Scanning the crowd gathered at the Riviera Country Club in Los Angeles, he fixed his eyes on the contingent from the Mars Society. “How’s your Mars initiative going?” he asked, lacing every word with provocation. “How’s that workin’ for ya?” He looked over at a guy trying to raise money for a private space firm. “The bucks are just pouring through the door, aren’t they?” He shot a glance at the folks managing the X Prize, a $10 million award promised to the first private group that builds a reusable spacecraft. “That was real easy to fund, now, wasn’t it?”
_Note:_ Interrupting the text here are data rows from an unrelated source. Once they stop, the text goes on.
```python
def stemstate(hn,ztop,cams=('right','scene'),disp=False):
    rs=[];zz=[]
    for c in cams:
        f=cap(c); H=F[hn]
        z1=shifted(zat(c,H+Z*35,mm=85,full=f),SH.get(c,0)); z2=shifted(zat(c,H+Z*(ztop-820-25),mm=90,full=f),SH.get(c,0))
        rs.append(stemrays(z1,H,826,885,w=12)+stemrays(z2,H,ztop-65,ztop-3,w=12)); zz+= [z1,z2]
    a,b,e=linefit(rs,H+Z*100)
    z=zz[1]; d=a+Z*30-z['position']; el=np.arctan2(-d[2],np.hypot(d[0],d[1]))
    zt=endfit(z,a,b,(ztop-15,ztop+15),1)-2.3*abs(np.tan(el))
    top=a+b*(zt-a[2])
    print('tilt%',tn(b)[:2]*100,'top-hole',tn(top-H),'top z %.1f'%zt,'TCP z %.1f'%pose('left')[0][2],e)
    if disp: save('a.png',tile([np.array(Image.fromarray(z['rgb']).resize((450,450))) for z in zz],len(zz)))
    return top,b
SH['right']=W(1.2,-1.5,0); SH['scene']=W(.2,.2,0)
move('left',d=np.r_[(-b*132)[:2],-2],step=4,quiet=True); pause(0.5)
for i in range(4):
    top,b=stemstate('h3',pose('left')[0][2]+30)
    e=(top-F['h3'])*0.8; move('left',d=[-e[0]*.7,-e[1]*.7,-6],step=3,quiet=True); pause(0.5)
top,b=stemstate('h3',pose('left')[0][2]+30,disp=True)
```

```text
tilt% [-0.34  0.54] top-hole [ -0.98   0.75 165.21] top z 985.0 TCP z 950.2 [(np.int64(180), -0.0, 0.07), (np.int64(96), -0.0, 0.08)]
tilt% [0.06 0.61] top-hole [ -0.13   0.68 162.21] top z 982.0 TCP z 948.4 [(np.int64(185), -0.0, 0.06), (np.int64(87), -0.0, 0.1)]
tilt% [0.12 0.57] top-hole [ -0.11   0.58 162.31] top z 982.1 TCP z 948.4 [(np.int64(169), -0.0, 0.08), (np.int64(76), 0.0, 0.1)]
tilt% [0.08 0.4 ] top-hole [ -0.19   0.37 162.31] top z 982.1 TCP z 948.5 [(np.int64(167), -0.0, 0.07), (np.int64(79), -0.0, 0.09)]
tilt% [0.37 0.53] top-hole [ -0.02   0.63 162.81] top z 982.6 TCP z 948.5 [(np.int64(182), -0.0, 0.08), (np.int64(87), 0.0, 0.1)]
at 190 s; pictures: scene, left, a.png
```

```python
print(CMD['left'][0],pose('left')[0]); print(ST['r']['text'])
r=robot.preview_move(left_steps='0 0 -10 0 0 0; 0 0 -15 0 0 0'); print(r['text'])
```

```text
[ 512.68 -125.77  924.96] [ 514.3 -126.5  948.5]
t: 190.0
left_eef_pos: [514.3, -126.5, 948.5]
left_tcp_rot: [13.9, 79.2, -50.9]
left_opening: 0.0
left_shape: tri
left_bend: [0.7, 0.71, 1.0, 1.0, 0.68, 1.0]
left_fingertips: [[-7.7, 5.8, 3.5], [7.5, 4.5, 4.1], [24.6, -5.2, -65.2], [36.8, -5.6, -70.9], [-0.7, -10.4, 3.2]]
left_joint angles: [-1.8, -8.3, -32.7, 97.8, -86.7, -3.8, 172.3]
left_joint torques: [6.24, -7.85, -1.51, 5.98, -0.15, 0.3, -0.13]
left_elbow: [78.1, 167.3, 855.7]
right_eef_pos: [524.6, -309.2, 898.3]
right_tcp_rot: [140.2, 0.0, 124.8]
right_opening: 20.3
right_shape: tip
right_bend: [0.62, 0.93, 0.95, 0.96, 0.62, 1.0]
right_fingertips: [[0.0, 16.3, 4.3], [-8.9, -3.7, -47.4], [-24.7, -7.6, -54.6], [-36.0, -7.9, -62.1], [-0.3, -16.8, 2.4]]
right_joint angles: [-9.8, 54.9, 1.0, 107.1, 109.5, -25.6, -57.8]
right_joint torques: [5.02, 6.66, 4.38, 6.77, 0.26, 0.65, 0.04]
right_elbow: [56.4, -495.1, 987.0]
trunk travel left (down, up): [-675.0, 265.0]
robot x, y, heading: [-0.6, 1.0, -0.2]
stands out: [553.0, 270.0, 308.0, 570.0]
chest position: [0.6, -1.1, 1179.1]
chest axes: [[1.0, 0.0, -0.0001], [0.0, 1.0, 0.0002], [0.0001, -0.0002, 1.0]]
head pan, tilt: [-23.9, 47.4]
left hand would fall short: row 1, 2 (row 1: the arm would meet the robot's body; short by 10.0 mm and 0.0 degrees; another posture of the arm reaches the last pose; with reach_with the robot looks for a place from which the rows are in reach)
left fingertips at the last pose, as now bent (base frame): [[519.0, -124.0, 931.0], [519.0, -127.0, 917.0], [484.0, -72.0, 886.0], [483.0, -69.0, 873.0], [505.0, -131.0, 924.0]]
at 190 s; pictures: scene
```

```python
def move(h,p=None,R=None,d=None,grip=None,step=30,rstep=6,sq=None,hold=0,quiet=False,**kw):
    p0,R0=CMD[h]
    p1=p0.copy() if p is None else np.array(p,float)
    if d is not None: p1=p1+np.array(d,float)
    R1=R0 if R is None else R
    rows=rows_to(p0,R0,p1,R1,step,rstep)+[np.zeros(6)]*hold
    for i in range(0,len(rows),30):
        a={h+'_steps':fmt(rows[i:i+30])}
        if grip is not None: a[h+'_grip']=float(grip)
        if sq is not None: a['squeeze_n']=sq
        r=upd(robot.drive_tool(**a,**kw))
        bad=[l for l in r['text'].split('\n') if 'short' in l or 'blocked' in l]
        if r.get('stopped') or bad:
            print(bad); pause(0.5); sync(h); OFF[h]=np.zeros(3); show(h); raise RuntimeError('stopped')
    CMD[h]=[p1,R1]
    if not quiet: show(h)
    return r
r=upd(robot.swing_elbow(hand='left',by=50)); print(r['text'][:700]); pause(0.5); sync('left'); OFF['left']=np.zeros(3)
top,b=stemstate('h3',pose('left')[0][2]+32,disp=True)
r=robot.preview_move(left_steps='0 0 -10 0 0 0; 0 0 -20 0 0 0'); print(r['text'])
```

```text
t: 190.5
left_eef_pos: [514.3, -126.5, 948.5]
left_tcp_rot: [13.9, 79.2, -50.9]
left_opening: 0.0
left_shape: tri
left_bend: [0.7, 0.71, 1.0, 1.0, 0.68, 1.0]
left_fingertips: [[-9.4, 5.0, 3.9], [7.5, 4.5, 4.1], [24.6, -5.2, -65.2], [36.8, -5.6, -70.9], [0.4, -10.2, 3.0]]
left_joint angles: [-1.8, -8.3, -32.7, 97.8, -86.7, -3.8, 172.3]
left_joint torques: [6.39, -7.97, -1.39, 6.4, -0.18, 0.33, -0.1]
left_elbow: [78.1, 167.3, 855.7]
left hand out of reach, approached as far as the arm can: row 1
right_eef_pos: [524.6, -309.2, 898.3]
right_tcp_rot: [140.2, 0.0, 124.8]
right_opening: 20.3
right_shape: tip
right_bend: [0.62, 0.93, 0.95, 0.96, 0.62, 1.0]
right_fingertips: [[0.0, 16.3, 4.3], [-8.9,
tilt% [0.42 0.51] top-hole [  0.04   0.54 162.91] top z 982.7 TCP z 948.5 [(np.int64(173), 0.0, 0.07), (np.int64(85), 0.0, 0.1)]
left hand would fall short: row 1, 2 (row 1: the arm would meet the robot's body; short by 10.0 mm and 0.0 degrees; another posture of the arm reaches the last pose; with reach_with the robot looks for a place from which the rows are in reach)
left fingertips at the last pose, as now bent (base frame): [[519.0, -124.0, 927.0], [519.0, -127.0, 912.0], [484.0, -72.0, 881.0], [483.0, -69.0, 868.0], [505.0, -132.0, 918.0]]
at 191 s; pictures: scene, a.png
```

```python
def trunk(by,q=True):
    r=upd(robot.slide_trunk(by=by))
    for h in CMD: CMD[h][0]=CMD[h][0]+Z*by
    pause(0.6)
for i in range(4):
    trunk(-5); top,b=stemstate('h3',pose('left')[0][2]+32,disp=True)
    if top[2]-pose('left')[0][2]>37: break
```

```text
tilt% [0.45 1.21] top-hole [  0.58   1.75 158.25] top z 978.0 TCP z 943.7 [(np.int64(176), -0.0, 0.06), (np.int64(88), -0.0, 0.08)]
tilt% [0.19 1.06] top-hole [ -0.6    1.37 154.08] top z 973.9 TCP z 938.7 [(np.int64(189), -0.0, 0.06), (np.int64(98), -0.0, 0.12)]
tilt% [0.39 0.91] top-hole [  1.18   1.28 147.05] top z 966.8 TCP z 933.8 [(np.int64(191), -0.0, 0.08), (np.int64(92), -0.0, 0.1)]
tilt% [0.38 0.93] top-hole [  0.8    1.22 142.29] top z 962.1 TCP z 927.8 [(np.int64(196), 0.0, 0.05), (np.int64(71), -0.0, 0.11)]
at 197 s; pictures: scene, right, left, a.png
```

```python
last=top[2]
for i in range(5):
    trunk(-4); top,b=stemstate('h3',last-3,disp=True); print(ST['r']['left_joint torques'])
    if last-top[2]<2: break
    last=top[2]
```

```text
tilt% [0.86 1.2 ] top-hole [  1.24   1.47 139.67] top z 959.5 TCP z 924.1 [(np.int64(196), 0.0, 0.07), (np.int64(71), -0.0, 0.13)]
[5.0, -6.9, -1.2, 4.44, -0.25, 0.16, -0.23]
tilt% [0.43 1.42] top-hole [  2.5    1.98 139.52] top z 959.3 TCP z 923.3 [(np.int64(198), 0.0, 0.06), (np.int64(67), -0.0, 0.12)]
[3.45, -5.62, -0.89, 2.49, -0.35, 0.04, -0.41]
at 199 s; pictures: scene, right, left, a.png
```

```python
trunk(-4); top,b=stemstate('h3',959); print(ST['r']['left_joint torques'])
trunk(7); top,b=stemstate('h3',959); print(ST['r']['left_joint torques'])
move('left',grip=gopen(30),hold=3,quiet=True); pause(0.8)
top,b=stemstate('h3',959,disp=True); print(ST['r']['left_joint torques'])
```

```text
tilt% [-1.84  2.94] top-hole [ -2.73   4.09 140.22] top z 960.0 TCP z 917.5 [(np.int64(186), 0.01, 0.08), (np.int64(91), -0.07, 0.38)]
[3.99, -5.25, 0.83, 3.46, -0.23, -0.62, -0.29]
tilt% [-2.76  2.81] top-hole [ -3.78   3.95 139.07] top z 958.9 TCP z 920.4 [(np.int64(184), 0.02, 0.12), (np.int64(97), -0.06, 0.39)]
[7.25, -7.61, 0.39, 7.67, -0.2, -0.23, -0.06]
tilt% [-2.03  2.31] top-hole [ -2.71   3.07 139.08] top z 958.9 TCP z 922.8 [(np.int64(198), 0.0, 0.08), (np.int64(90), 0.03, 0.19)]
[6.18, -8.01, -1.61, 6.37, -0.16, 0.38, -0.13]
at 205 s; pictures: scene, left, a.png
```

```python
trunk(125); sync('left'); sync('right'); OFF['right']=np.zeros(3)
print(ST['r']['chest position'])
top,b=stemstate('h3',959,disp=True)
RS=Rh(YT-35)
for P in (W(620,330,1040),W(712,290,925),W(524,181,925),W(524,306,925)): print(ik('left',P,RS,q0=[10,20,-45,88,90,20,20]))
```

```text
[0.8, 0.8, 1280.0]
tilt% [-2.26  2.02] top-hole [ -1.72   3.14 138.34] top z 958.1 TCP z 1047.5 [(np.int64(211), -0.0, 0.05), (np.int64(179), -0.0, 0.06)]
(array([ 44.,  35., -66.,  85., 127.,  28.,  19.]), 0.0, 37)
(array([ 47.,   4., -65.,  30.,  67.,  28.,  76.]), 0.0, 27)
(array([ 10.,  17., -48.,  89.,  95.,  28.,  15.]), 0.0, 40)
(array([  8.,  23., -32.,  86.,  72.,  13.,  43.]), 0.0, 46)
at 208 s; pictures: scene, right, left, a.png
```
When Columbia scattered its scorched entrails across Texas, it was a tragedy, to be sure, but also a potential turning point. NASA’s manned space program lay in chaos. The plan this weekend was to seize the moment and draft some policy points that could be plunked down on a table in Washington, that might spark a mind-shift to a more exciting vision—hell, any vision—for the exploration and eventual settlement of space.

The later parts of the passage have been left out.